次に( ② )について考えてみましょう。
約数のうち、15で割って1余るものが何個あるかという話ですよね。
先程と異なり、
どちらかは何乗しても1余るというものがないのが面倒なポイントです。
ですから13と19のそれぞれ0乗から6乗までの余りを書き出す必要があります。
しかし、2乗ぐらいならまだしも、
いちいち律儀に5乗して割り算して余りを出したりしていたら
計算が煩雑すぎて時間が絶対に足りなくなります。
ですからここで時短テクニックを使う必要があります。
★時短テク
余りだけを出したい時は
元の余りだけを掛けて割るだけでOK
ある整数Xの0〜a乗までのそれぞれの乗数をある整数Yで割った時の余りは、
前の乗数をYで割った時の余りにXをかけて、それをYでもう一度割れば良い。
というものです。
何を言っているかおそらく何を言っているか意味不明な呪文のように見えると思うので
とりあえず実演してみましょう。
13の0〜6乗を15で割った時の余りについて考えてみましょう。
0乗:1なので自明に1余る。
1乗:13なので自明に13余る。
2乗:13×13=169 となり、15で割ると11余る4となる。
3乗:ここからが時短テクニックが使えます。
わざわざ13×13×13をして15で割る必要がありません。
2乗の時の余りである4に13をかけて15で割れば余りが簡単に出せます。
つまり、4×13=52となり、15で割ると7余ることがわかります。
また、これは余りに元の数を掛けるだけでなく、
元の数をすでに15で割った時の余りを掛けることでさらに時短することも可能です。
(つまり、29の乗数の場合、余りに29をかけるのではなく、
予め15で割った時の余りである14を掛けてOKです。

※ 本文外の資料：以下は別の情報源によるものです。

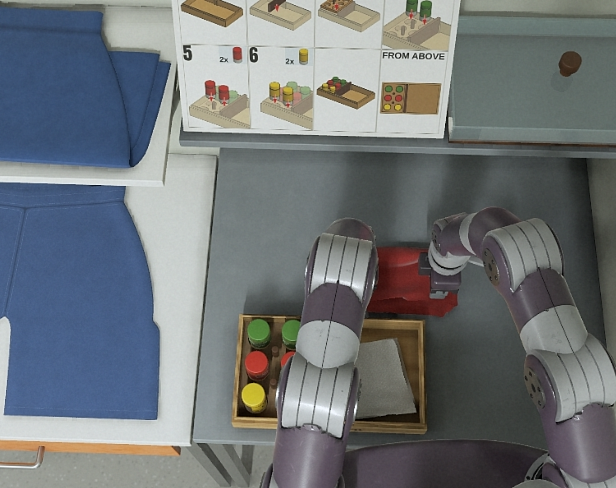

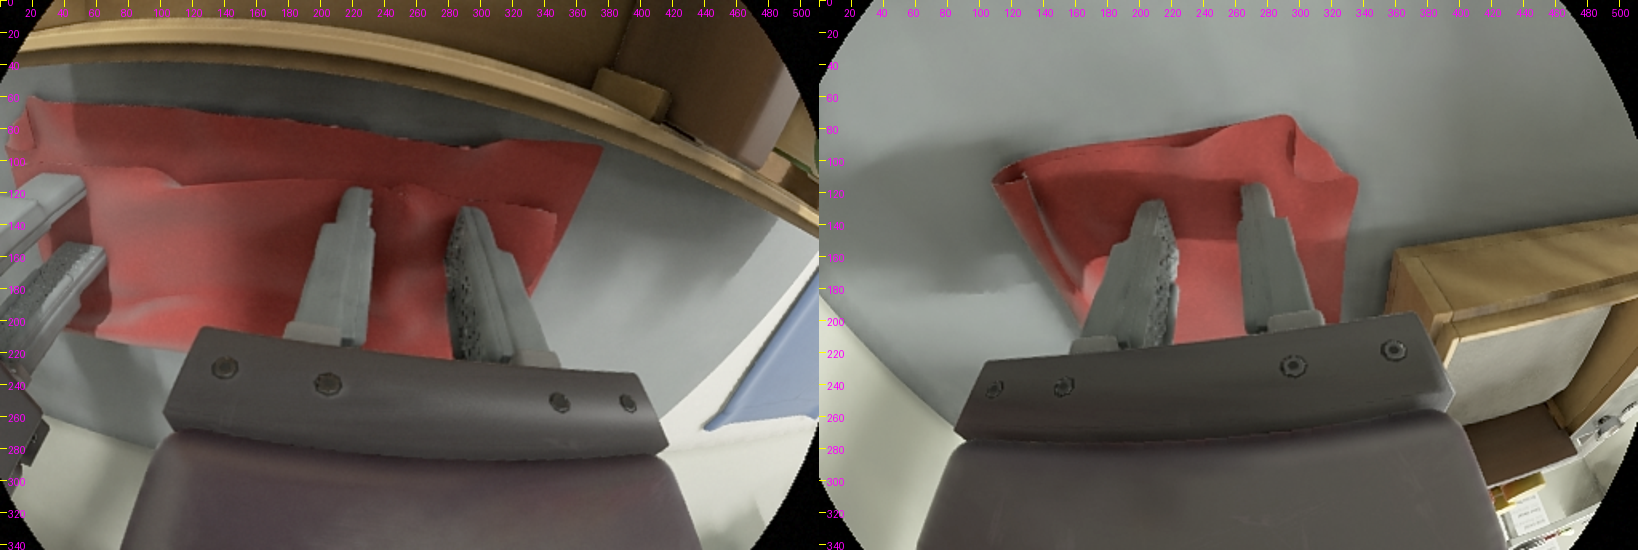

)
※この時短テクニックの証明は最後に載せておきますね。
同様にして13と29の0〜6乗をそれぞれ15で割った時の余りを
図示すると以下の通りになります。
約数のうち、15で割った時の余りが1ということは
つまり1は整数の掛け算で表すと
1=1×1しかありえませんから、
(15で割った時) 余りが1となる13の乗数 × 余りが1となる29の乗数
に絞られることがわかります。
つまり、上の図を見ればわかる通り、
(13の0,4乗) × (29の0,2,4,6乗)
に組み合わせが絞られます。
ですから( ② )の答え、つまりAの約数のうち、15で割って1余る数は
2×4=8個
あることが導き出せました。
【まとめ】
灘中の問題はいかがだったでしょうか。
文字で丁寧に説明するとものすごくボリューミィな内容になってしまいましたが、
構造はいたってシンプルな解いてて楽しい問題です。
頭を使えばこのように煩雑な計算を極力減らすことができますからね。
生徒さんも最初はちんぷんかんぷんでしたが、一緒に解いてみると
「あーそういうことか!!!簡単じゃん!!!」となっていました。
この時期に変にハードルを上げすぎない、意外と解けるんだ
という感覚を持たせることが大事だと考えています。
普段のテストに追われている時期にこのような遊びはなかなかできませんが、
テスト終わりにコーヒーブレイク感覚でこのような遊びをするのも
いいなと感じました。
とはいえ、筑駒と並んで日本最難関の中学である灘の問題は一味違いますね。
普通に大学受験でも通用するmodの問題をサラッと中学受験で聞きますからね。。
さすが、学年の半分が東大に進学するスーパーエリート校は格が違うな…
と感じた問題でありました。
それでは今日はこの辺りで失礼させていただきます。
次回の記事でお会いしましょう。さようなら。
毎度たくさんの人に読んでいただきありがとうございます。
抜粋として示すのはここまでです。